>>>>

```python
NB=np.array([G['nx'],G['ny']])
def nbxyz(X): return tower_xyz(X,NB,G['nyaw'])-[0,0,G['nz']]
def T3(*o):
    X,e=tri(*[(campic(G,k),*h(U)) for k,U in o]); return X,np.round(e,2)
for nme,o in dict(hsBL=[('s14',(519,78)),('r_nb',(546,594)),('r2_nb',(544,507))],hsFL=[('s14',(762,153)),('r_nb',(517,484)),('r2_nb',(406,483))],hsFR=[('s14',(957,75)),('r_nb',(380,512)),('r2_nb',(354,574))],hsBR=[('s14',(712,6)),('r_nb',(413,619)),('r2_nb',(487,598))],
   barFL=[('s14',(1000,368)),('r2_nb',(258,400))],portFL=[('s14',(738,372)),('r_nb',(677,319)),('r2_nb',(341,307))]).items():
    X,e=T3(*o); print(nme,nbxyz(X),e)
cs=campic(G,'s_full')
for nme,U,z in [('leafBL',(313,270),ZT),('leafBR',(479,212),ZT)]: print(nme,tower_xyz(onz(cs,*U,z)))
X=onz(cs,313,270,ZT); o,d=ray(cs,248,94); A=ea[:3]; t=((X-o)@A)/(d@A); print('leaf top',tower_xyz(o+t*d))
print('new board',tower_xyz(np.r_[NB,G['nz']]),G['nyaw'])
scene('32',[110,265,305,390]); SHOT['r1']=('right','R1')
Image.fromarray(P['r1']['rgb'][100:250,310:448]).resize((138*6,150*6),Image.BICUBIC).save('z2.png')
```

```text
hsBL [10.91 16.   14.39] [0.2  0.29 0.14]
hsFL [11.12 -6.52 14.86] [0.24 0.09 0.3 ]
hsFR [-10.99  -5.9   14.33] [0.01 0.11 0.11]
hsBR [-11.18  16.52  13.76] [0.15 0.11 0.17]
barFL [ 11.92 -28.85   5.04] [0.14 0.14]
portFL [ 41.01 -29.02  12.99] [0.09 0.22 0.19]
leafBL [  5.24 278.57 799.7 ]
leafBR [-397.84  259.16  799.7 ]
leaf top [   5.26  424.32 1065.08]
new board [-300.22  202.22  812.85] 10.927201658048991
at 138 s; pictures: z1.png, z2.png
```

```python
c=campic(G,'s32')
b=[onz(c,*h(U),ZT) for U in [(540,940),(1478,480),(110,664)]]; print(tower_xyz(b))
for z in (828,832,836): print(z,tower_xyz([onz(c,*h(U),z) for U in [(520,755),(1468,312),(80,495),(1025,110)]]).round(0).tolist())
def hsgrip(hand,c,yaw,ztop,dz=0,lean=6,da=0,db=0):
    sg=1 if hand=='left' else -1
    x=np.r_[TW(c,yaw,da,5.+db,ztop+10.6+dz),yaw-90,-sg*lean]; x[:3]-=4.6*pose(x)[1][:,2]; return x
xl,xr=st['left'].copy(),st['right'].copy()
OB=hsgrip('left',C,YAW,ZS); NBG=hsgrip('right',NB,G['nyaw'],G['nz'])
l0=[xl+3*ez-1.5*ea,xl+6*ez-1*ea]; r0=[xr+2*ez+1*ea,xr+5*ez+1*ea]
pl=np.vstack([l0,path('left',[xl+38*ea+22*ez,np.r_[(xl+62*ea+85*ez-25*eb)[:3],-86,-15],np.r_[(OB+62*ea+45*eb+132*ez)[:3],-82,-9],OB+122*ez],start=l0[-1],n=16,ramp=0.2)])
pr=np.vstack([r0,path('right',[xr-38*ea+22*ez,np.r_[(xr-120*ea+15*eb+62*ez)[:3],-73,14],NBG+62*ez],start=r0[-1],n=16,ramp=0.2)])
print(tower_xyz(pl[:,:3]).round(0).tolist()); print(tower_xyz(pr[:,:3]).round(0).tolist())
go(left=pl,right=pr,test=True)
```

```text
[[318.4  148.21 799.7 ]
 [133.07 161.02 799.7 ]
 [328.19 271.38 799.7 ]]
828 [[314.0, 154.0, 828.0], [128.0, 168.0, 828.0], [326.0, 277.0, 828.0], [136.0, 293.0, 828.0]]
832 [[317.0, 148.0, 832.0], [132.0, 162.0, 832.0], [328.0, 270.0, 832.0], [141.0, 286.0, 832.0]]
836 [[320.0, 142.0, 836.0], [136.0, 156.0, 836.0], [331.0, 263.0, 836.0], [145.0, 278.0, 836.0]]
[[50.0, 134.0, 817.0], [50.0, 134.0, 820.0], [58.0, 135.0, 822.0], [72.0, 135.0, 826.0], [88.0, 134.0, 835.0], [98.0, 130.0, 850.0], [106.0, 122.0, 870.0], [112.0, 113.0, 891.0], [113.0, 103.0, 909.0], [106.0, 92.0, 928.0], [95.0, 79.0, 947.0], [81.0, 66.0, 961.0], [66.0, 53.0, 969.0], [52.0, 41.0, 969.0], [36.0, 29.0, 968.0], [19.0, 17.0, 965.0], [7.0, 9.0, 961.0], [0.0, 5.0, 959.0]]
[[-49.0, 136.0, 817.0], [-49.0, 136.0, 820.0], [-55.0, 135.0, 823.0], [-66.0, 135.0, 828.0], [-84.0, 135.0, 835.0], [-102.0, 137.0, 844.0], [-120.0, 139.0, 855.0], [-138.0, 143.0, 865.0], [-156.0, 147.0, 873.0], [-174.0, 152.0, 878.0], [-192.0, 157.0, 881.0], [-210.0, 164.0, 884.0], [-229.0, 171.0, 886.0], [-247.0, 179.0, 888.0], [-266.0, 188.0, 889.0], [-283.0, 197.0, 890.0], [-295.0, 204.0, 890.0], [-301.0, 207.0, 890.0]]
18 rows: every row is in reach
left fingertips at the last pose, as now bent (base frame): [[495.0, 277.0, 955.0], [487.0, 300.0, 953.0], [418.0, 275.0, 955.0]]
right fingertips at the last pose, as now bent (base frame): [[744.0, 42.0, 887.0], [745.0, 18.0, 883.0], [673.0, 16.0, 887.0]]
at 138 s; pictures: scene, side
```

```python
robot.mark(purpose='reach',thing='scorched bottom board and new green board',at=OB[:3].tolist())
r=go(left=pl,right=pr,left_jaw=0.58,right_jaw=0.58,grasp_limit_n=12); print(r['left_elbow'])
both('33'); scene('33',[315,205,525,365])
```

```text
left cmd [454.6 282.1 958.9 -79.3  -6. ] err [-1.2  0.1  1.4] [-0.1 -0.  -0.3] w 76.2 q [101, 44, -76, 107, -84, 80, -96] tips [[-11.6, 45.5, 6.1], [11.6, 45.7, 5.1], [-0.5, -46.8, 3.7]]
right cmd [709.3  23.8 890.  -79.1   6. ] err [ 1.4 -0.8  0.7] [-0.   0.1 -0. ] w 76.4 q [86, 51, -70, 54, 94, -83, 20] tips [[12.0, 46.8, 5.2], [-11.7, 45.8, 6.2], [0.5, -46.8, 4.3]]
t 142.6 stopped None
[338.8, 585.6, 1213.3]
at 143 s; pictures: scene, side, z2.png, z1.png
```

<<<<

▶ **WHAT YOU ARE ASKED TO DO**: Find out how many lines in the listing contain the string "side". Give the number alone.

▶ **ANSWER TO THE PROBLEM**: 2